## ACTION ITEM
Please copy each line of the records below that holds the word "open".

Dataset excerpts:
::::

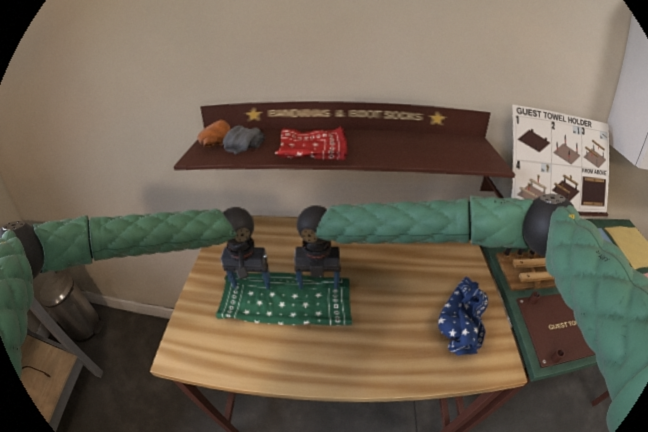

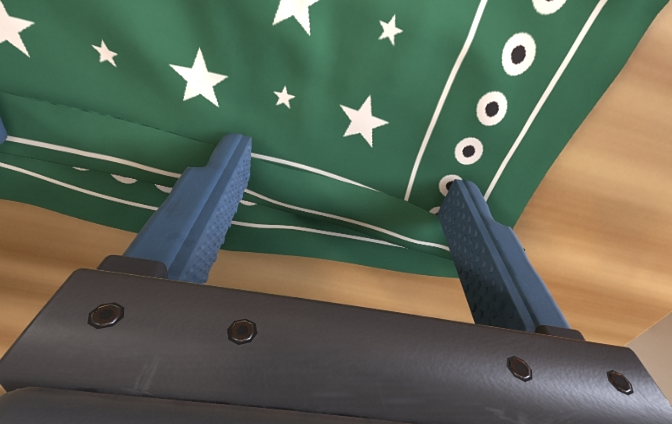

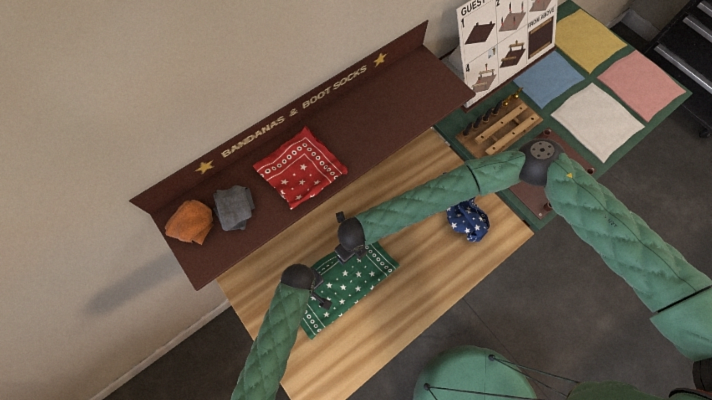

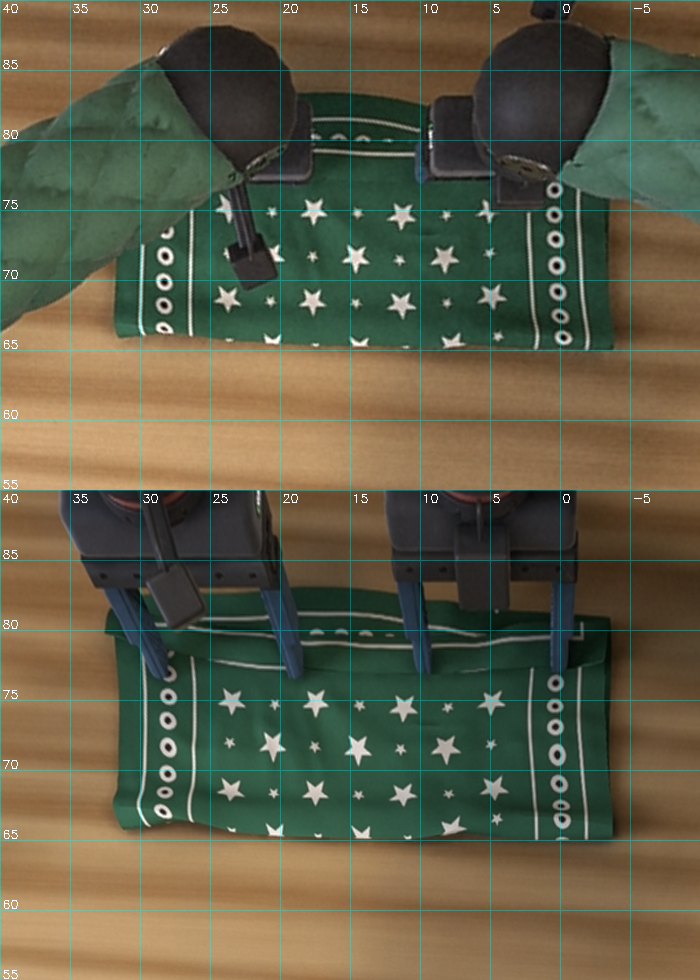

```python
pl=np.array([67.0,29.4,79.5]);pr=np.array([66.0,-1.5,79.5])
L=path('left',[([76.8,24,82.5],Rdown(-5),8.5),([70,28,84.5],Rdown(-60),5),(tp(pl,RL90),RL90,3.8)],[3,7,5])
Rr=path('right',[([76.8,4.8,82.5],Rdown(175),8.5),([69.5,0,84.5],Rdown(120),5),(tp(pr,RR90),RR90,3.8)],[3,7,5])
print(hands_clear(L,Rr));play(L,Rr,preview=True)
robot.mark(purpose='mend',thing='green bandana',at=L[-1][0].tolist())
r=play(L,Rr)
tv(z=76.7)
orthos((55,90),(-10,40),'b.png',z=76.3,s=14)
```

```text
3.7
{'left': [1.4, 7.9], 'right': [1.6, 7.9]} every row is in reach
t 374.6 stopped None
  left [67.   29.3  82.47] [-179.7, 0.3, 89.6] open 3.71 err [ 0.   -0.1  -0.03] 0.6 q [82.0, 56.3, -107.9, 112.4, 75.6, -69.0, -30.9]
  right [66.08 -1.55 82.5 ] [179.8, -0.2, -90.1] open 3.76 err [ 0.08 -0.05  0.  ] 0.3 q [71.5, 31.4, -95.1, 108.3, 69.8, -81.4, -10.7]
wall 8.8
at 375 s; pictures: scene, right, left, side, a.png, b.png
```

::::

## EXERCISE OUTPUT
  left [67.   29.3  82.47] [-179.7, 0.3, 89.6] open 3.71 err [ 0.   -0.1  -0.03] 0.6 q [82.0, 56.3, -107.9, 112.4, 75.6, -69.0, -30.9]
  right [66.08 -1.55 82.5 ] [179.8, -0.2, -90.1] open 3.76 err [ 0.08 -0.05  0.  ] 0.3 q [71.5, 31.4, -95.1, 108.3, 69.8, -81.4, -10.7]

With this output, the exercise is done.